Fig. 1 shows the XRD patterns of BaTiO₃, SrTiO₃, PbTiO₃ and their composites prepared at 160 °C for 24 h. Basically, the diffraction peaks are indexed to the tetragonal structure of BaTiO₃ (JCPDS 05-0626, α = b = 3.994 Å, c = 4.038 Å), PbTiO₃ (JCPDS 06-0452, α = b = 3.899 Å, c = 4.153 Å) and cubic structure of SrTiO₃ (JCPDS 35-0734, α = b = c = 3.905 Å), respectively. It is worth noting that several additional diffraction peaks related to anatase TiO₂ could also be observed (diamond symbol in Fig. 1a and c) due to the excessive amount of TiO₂ precursor in the system (the molar ratio of Ti source to A (Ba, Sr, or Pb) source is 2 : 1). In addition to ATiO₃ with single element of A site, we also introduced Pb atom in BaTiO₃ and SrTiO₃ to prepare Ba_xPb_1−xTiO₃ and Sr_xPb_1−xTiO₃. Due to the introduction of Pb atom in BaTiO₃, crystal defects were formed, thereby broadening the diffraction peaks of Ba_xPb_1−xTiO₃ when compared to BaTiO₃ (Fig. 1a), but the position of the peaks was almost similar to that of BaTiO₃. However, for Sr_xPb_1−xTiO₃, the diffraction peaks of PbTiO₃ could be clearly found in addition to the diffraction peaks of SrTiO₃ (club symbol in Fig. 1c). In general, the formation of solid solution between two materials depends on their matching extent in several factors such as crystal structure, electronegativity and chemical valence. For instance, the ionic radius of the two elements should be close to each other (with a difference less than 15%).³² This is particularly important for ATiO₃, as each atom on A site is highly coordinated with 12 nearby oxygen atoms. The ionic radii of Sr, Ba and Pb are 1.44, 1.61 and 1.49 Å, respectively. The difference between them was within 15%, indicating that the generation of the solid solution from BaTiO₃ or SrTiO₃ and PbTiO₃ was possible. In addition, the electronegativity and chemical valence of these three atoms were similar as well. Nevertheless, it should be noted that a similar crystal structure of these materials was also necessary for the formation of a solid solution. SrTiO₃ has a different cubic crystal structure from BaTiO₃ and PbTiO₃, and both the latter have a similar tetragonal structure. Therefore, a solid solution (Ba_xPb_1−xTiO₃) was obtained from BaTiO₃ and PbTiO₃ (cf. Fig. 1a), whereas SrTiO₃ and PbTiO₃ tended to form a composite (Sr_xPb_1−xTiO₃), as evidenced from the XRD pattern (Fig. 1c).
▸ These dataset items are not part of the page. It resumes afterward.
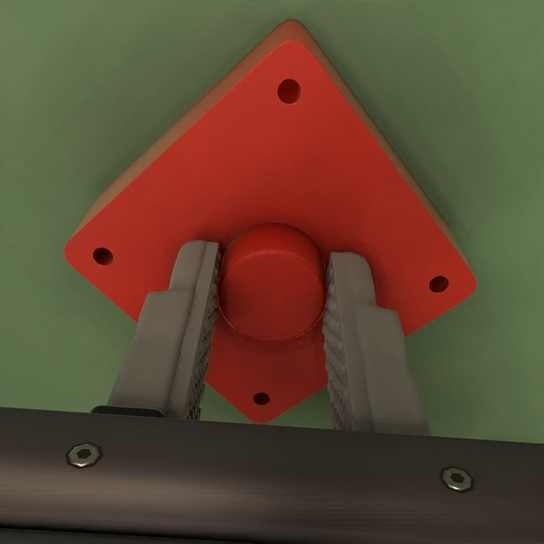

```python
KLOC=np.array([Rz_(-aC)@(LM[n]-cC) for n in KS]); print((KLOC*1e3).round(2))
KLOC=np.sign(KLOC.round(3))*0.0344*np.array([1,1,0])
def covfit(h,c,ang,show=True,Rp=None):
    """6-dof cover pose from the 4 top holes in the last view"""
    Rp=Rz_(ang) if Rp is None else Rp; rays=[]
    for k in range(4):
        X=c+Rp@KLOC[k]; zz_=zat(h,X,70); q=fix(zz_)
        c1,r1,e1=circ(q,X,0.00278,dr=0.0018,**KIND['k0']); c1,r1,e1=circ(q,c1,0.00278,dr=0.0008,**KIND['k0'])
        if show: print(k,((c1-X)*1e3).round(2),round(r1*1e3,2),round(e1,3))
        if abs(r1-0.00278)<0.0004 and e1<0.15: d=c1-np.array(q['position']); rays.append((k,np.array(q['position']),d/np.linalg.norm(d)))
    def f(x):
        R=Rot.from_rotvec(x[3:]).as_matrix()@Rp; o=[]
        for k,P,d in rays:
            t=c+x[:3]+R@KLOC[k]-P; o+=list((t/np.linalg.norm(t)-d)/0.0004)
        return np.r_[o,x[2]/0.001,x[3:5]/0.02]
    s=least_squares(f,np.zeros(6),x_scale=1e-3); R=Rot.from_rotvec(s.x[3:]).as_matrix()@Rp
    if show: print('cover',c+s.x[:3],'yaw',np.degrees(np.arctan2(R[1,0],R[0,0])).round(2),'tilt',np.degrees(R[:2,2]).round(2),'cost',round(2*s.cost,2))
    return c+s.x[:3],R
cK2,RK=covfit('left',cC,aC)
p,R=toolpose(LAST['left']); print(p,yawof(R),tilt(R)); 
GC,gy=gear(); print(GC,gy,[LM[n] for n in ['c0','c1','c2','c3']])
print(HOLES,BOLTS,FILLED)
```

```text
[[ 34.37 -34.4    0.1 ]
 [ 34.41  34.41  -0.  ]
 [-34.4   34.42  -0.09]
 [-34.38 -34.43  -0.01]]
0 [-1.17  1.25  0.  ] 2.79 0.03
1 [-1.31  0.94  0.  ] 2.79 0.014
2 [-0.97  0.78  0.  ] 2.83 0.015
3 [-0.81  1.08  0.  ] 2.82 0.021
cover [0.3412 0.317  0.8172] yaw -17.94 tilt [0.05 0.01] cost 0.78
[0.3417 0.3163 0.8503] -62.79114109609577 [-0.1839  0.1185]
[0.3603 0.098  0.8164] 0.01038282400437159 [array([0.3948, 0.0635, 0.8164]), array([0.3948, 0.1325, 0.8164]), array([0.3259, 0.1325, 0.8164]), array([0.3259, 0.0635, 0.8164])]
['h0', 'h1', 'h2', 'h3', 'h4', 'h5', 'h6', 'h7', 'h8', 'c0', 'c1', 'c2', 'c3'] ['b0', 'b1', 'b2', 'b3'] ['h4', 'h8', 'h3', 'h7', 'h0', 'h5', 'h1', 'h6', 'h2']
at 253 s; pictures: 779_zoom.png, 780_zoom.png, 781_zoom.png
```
Fig. 1 XRD patterns of the ATiO₃ prepared at 160 °C for 24 h: (a) BaTiO₃ and Ba_xPb_1−xTiO₃; (b) PbTiO₃; (c) Sr_xPb_1−xTiO₃ and SrTiO₃.
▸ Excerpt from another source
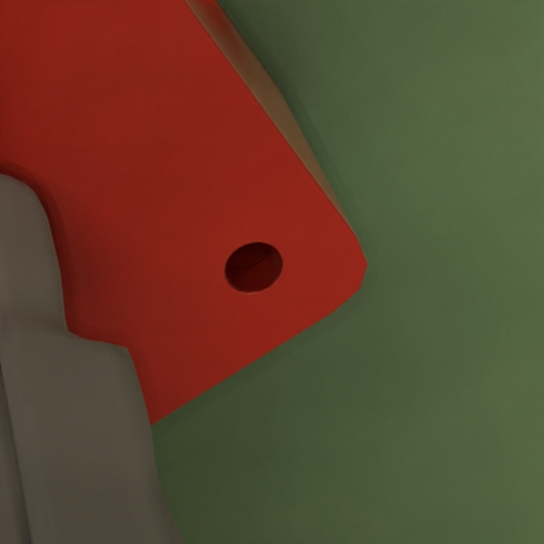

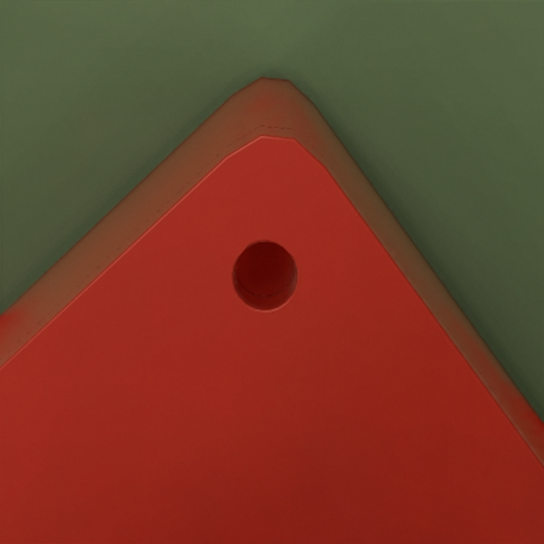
Typical SEM images (Fig. 2) revealed that all the samples have a nanostructure in the range of tens to hundreds of nanometers. Specifically, BaTiO₃ is mainly present as piled-up pellets from 40 to 200 nm (Fig. 2a). In contrast, the packing of Ba_xPb_1−xTiO₃ is more compact and the pellets tend to convert into polygon-shaped sheets (Fig. 2b). Moreover, the morphology of PbTiO₃ is different from that of BaTiO₃ and instead, the formation of 2D nanosheets is observed (Fig. 2c). Among all the samples, Sr_xPb_1−xTiO₃ (Fig. 2d) possesses the most uniform morphology, composed of cubic nanoparticles of the size of about 40 nm. However, this uniformity disappears for SrTiO₃: cubic particles from 40 to 400 nm can be found in the SEM image (Fig. 2e). Clearly, the substitution of A site atom in ATiO₃ has a significant influence on the morphology of the final products. Furthermore, EDXS results (Fig. 2f and g) reveal the existence of Pb atom in Ba_xPb_1−xTiO₃ solid solution and Sr_xPb_1−xTiO₃ composite, and these elements have uniform distribution, as evidenced by elemental mappings (Fig. S1†).
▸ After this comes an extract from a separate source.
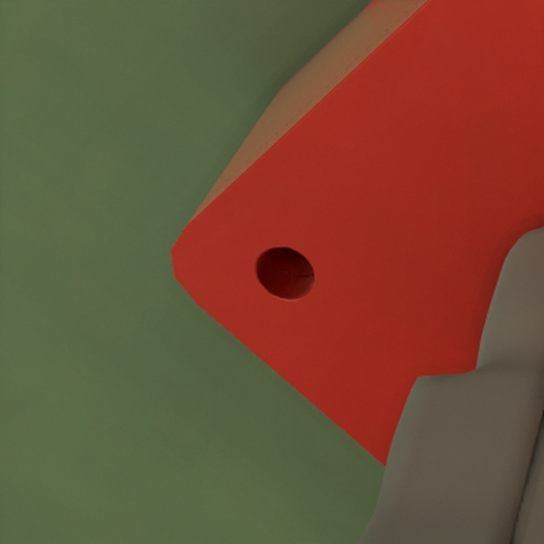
Fig. 2 Typical SEM images of ATiO₃: (a) BaTiO₃, (b) Ba_xPb_1−xTiO₃, (c) PbTiO₃, (d) Sr_xPb_1−xTiO₃, (e) SrTiO₃, and EDXS of (f) Ba_xPb_1−xTiO₃ and (g) Sr_xPb_1−xTiO₃.

To further investigate the morphology and microstructure of these samples, TEM studies were carried out. As shown in Fig. 3a, BaTiO₃ nanoparticles are close to round-shape. HRTEM image (Fig. 3b) of BaTiO₃ indicates a lattice spacing of 0.284 nm, which corresponds to (101) or (110) planes of BaTiO₃. This is further confirmed by the SAED pattern. For PbTiO₃, the TEM image (Fig. 3c) confirms the sheet shaped morphology. These nanosheets are very thin and are transparent under the electron beam. In addition, the lattice spacing of 0.208, 0.284 and 0.387 nm with contact angle of 46.8° and 90° in the triangle region can be clearly observed (Fig. 3d), which matches well with the (002), (101), (100) planes of PbTiO₃, respectively. In accordance with the SEM results (cf. Fig. 2), the morphology of SrTiO₃ was relatively regular (Fig. 3e). Two crystal planes with lattice spacing of 0.276 and 0.195 nm and a contact angle of 45° are attributed to the (110) and (200) planes of SrTiO₃ (Fig. 3f). In combination with the XRD results (Fig. 3), it is clear that this self-template method can be applied to synthesize perovskite-type ATiO₃ with various A site elements. Moreover, TEM investigation indicated that the anatase TiO₂ precursor is residual in SrTiO₃ and BaTiO₃ because the characteristic crystal fringes of anatase TiO₂ were observed in their HRTEM images (Fig. 3b and f), which agrees well with the XRD results. Fig. S2† shows the nitrogen adsorption–desorption isotherms as well as the corresponding pore volume of these samples. All of them revealed a typical type of H4 hysteresis loop (Fig. S2f†), which is often ascribed to the narrow slit-like pores.³³ The determined specific surface area (S_BET) of BaTiO₃, PbTiO₃ and SrTiO₃ is 33.4, 40.1 and 52.1 m² g⁻¹, respectively. Specifically, the substitution of Ba and Sr with Pb atom and the formation of solid solution (Ba_xPb_1−xTiO₃) and composite (Sr_xPb_1−xTiO₃) led to the decrease of surface area and pore volume. The detailed surface area and pore parameters of these samples are shown in Table 1. These results demonstrate that the element in A site not only affects the structure and morphology of ATiO₃, but also modifies their surface area and pore size.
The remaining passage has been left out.